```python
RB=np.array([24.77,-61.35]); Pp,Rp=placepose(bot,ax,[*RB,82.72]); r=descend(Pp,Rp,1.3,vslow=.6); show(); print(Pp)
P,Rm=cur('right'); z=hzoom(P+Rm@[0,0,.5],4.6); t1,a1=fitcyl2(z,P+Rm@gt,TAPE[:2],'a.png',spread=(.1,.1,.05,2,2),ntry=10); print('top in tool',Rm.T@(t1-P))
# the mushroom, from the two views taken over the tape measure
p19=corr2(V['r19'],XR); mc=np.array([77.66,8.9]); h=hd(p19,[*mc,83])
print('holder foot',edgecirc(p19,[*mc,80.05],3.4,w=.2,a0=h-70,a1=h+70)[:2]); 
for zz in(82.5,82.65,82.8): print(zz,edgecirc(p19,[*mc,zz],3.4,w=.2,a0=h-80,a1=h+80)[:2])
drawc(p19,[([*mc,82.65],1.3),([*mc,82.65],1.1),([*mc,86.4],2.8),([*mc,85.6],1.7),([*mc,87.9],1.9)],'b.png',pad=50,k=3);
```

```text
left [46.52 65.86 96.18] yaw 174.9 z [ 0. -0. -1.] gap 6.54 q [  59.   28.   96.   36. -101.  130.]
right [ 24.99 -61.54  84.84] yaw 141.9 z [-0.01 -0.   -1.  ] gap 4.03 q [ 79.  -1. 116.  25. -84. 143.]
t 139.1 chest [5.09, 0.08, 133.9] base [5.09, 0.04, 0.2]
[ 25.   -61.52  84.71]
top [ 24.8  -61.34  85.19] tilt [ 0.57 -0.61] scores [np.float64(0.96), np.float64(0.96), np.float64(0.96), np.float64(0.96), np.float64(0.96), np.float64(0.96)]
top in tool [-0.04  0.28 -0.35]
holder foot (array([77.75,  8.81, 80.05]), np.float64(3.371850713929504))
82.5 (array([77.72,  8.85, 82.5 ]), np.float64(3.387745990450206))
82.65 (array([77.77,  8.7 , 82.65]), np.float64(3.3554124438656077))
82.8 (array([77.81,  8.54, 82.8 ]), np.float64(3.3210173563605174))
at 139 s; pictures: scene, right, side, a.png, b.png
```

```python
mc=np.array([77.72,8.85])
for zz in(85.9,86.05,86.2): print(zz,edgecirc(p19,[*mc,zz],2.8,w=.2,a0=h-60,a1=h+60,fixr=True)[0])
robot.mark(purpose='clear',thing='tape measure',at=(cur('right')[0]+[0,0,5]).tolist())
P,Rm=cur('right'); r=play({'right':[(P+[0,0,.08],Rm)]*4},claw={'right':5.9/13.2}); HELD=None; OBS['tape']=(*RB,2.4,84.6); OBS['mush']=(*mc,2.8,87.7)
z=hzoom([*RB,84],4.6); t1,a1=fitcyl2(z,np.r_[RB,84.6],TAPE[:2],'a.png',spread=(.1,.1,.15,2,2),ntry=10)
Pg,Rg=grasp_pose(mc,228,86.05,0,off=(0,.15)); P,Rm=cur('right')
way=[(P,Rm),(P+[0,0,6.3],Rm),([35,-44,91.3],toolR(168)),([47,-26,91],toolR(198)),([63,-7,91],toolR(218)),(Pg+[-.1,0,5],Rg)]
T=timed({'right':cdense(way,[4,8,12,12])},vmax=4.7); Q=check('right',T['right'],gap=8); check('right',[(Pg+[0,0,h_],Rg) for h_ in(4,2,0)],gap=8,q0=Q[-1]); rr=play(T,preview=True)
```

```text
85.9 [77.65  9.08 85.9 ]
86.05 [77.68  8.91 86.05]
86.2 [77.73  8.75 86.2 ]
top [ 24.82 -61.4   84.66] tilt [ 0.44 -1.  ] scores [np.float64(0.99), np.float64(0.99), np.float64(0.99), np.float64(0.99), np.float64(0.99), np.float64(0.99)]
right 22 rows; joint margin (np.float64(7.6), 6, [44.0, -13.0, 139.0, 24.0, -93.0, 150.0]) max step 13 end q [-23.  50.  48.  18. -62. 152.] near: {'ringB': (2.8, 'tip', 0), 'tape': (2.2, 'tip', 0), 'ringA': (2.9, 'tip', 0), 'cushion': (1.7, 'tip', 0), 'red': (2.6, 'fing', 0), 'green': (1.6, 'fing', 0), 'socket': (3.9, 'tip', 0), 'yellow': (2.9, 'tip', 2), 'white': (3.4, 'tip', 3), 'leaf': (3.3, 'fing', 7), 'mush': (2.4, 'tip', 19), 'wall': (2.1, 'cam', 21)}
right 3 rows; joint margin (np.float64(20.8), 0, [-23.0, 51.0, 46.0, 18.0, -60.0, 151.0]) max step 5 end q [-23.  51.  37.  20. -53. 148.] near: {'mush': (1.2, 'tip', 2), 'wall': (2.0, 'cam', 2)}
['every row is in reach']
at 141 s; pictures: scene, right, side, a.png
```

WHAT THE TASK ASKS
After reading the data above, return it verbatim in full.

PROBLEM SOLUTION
```python
RB=np.array([24.77,-61.35]); Pp,Rp=placepose(bot,ax,[*RB,82.72]); r=descend(Pp,Rp,1.3,vslow=.6); show(); print(Pp)
P,Rm=cur('right'); z=hzoom(P+Rm@[0,0,.5],4.6); t1,a1=fitcyl2(z,P+Rm@gt,TAPE[:2],'a.png',spread=(.1,.1,.05,2,2),ntry=10); print('top in tool',Rm.T@(t1-P))
# the mushroom, from the two views taken over the tape measure
p19=corr2(V['r19'],XR); mc=np.array([77.66,8.9]); h=hd(p19,[*mc,83])
print('holder foot',edgecirc(p19,[*mc,80.05],3.4,w=.2,a0=h-70,a1=h+70)[:2]); 
for zz in(82.5,82.65,82.8): print(zz,edgecirc(p19,[*mc,zz],3.4,w=.2,a0=h-80,a1=h+80)[:2])
drawc(p19,[([*mc,82.65],1.3),([*mc,82.65],1.1),([*mc,86.4],2.8),([*mc,85.6],1.7),([*mc,87.9],1.9)],'b.png',pad=50,k=3);
```

```text
left [46.52 65.86 96.18] yaw 174.9 z [ 0. -0. -1.] gap 6.54 q [  59.   28.   96.   36. -101.  130.]
right [ 24.99 -61.54  84.84] yaw 141.9 z [-0.01 -0.   -1.  ] gap 4.03 q [ 79.  -1. 116.  25. -84. 143.]
t 139.1 chest [5.09, 0.08, 133.9] base [5.09, 0.04, 0.2]
[ 25.   -61.52  84.71]
top [ 24.8  -61.34  85.19] tilt [ 0.57 -0.61] scores [np.float64(0.96), np.float64(0.96), np.float64(0.96), np.float64(0.96), np.float64(0.96), np.float64(0.96)]
top in tool [-0.04  0.28 -0.35]
holder foot (array([77.75,  8.81, 80.05]), np.float64(3.371850713929504))
82.5 (array([77.72,  8.85, 82.5 ]), np.float64(3.387745990450206))
82.65 (array([77.77,  8.7 , 82.65]), np.float64(3.3554124438656077))
82.8 (array([77.81,  8.54, 82.8 ]), np.float64(3.3210173563605174))
at 139 s; pictures: scene, right, side, a.png, b.png
```

```python
mc=np.array([77.72,8.85])
for zz in(85.9,86.05,86.2): print(zz,edgecirc(p19,[*mc,zz],2.8,w=.2,a0=h-60,a1=h+60,fixr=True)[0])
robot.mark(purpose='clear',thing='tape measure',at=(cur('right')[0]+[0,0,5]).tolist())
P,Rm=cur('right'); r=play({'right':[(P+[0,0,.08],Rm)]*4},claw={'right':5.9/13.2}); HELD=None; OBS['tape']=(*RB,2.4,84.6); OBS['mush']=(*mc,2.8,87.7)
z=hzoom([*RB,84],4.6); t1,a1=fitcyl2(z,np.r_[RB,84.6],TAPE[:2],'a.png',spread=(.1,.1,.15,2,2),ntry=10)
Pg,Rg=grasp_pose(mc,228,86.05,0,off=(0,.15)); P,Rm=cur('right')
way=[(P,Rm),(P+[0,0,6.3],Rm),([35,-44,91.3],toolR(168)),([47,-26,91],toolR(198)),([63,-7,91],toolR(218)),(Pg+[-.1,0,5],Rg)]
T=timed({'right':cdense(way,[4,8,12,12])},vmax=4.7); Q=check('right',T['right'],gap=8); check('right',[(Pg+[0,0,h_],Rg) for h_ in(4,2,0)],gap=8,q0=Q[-1]); rr=play(T,preview=True)
```

```text
85.9 [77.65  9.08 85.9 ]
86.05 [77.68  8.91 86.05]
86.2 [77.73  8.75 86.2 ]
top [ 24.82 -61.4   84.66] tilt [ 0.44 -1.  ] scores [np.float64(0.99), np.float64(0.99), np.float64(0.99), np.float64(0.99), np.float64(0.99), np.float64(0.99)]
right 22 rows; joint margin (np.float64(7.6), 6, [44.0, -13.0, 139.0, 24.0, -93.0, 150.0]) max step 13 end q [-23.  50.  48.  18. -62. 152.] near: {'ringB': (2.8, 'tip', 0), 'tape': (2.2, 'tip', 0), 'ringA': (2.9, 'tip', 0), 'cushion': (1.7, 'tip', 0), 'red': (2.6, 'fing', 0), 'green': (1.6, 'fing', 0), 'socket': (3.9, 'tip', 0), 'yellow': (2.9, 'tip', 2), 'white': (3.4, 'tip', 3), 'leaf': (3.3, 'fing', 7), 'mush': (2.4, 'tip', 19), 'wall': (2.1, 'cam', 21)}
right 3 rows; joint margin (np.float64(20.8), 0, [-23.0, 51.0, 46.0, 18.0, -60.0, 151.0]) max step 5 end q [-23.  51.  37.  20. -53. 148.] near: {'mush': (1.2, 'tip', 2), 'wall': (2.0, 'cam', 2)}
['every row is in reach']
at 141 s; pictures: scene, right, side, a.png
```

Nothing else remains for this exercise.